Towards a solid morality (4-12-24)

8 months ago
196

https://lukeford.net/blog/?p=154428 David Gorman: If these virtues are so ‘good’, why do so few manage to achieve them?

…If we were patient all the time, would we be aware of being virtuous? Would we even be aware of being patient? Probably not.

…the virtues seem most obvious when we are not being virtuous. In other words, they appear to be most noticeable by their absence.

… So if patience is the absence of impatience, perhaps we need to look more at the nature of impatience than the nature of patience. What is it about impatience that seems so hard to get out of?

…when we have an expectation of the speed at which things should be happening (but they are not), is it not our impatience that spurs us on to try to hurry things up and make them happen as fast as we want? …all this hurrying up results in a lot of struggling and pushing ourselves to do things faster, creating a lot of stress and tensing up which results in further mounting ‘feelings’ of impatience.

…We often get impatient because we have not fully appreciated what is involved in the process and all the steps necessary to complete the task. …the wake – up call of impatience alerts us to an essential level of knowledge — knowing what we don’t know. This acknowledgement of our lack of knowledge invites us to open ourselves up willingly to a learning process to gain that knowledge.

…it makes no sense to practise patience, if by patience we mean trying not to be impatient or trying to slow down and calm down.

…After we have learned and our expectations are more in accord with reality, will we end up experiencing something we would call patience ? Or will we simply be living our lives better — without impatience?

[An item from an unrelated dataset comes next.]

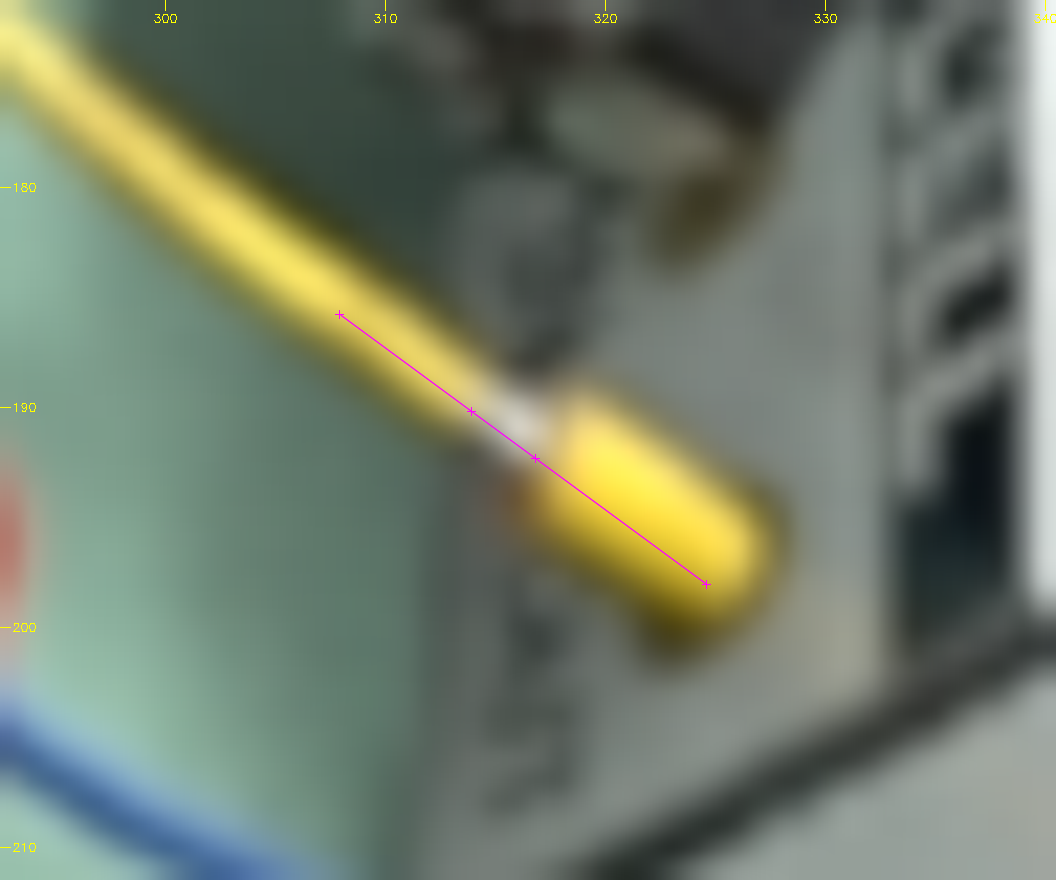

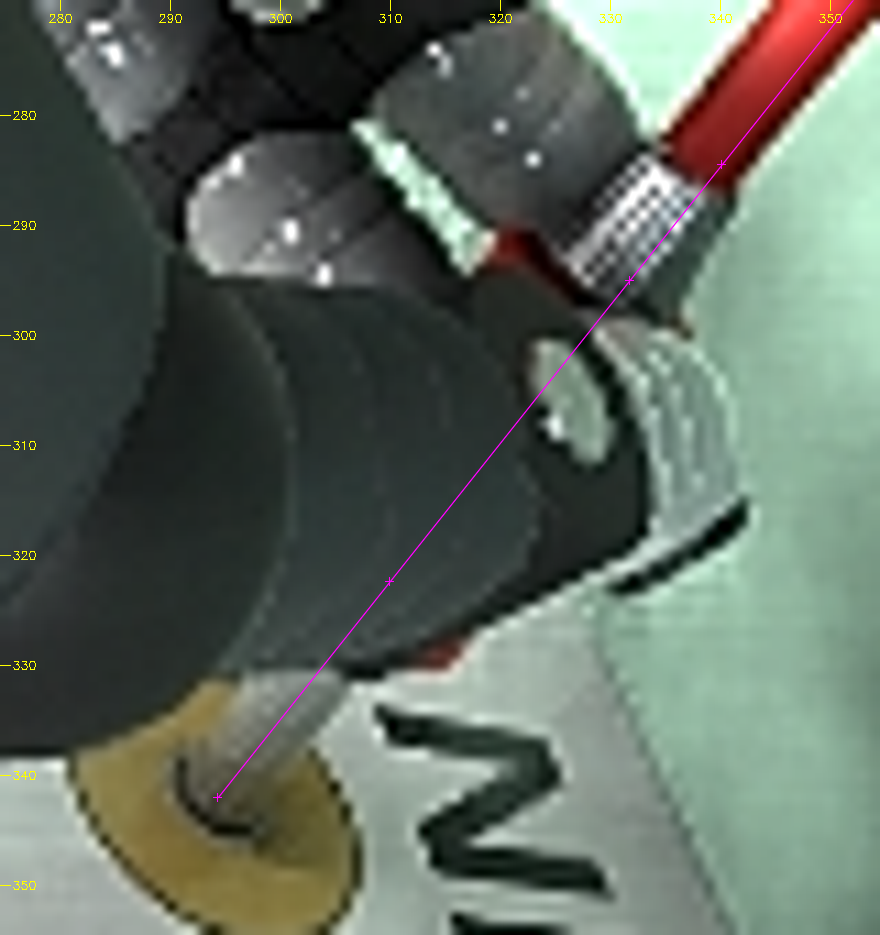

As a result of this learning we end up not just perceiving reality more accurately. We actually end up living in a different reality than we did before — one that includes a changed understanding of the meaning of the experience of impatience and how to use it to learn. With this changed understanding we can then take a completely different pathway than we would have before.
Normally we would take the experience of impatience to be the vice and try to change it to the virtue of patience. Now we can see that there is indeed something wrong, but it is not the impatience. It is the underlying concept of how long things take which is wrong. The fact is that the experience of impatience appears naturally at just the moment when the information of how long things really take is available to correct our ideas. Does this not suggest strongly that we have a wonderful kind of learning ability built right into our very nature?